Dubai Migrant Workers Office helping 500 Pinoys facing cases
DUBAI, UNITED ARAB EMIRATES – Although there are around 500 Filipinos in jail here for offenses like failure to pay credit card debts and pregnancy outside of marriage, the Migrant Workers Office (MWO) in Dubai assured that most of these overseas Filipino workers (OFW) end up with dismissed cases or lighter sentences due to legal aid.
“We have 500 cases,” said Philippine Labor Attaché John Rio Bautista, head of the MWO in Dubai. “We have a legal retainer. Mataas ang pag-solve ng mga kaso o mababa ang sentensya.”
(We have 500 cases. We have a legal retainer. We have a high rate of resolving cases or getting a lighter sentence.)
Bautista made the remarks in a press conference on Sunday on the second day of the “Bagong Bayani ng Mundo: OFW Serbisyo Caravan” at the Dubai World Trade Center (DWTC).

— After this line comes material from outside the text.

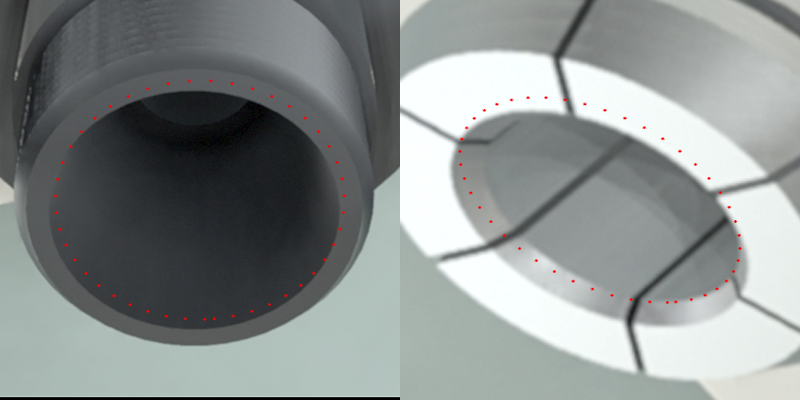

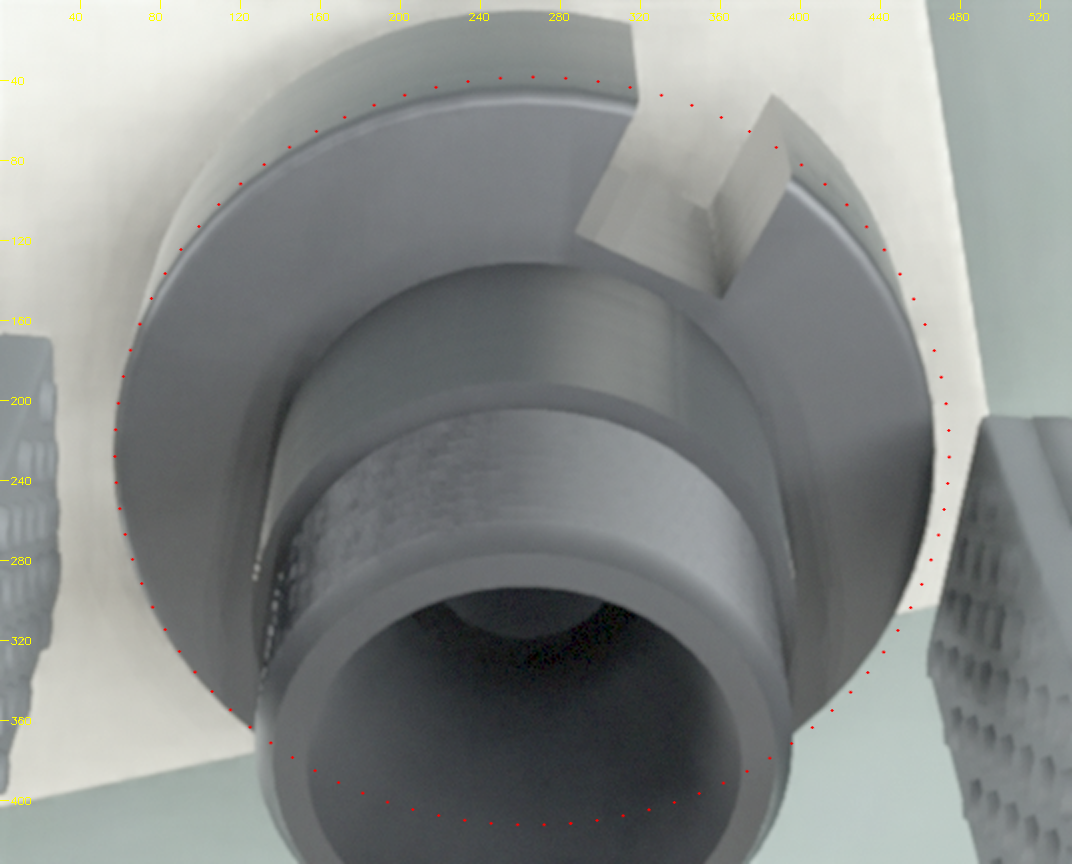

These cases are being handled by MWO’s Assistance to Nationals (ATN) desk, which was previously under the jurisdiction of the Philippine consulate general.
Most of the cases involved credit card debts or when an OFW fails to pay what is due. At times, the erring individual receives pardon after an individual, usually a sheikh, pays for the outstanding balance, usually during Ramadan.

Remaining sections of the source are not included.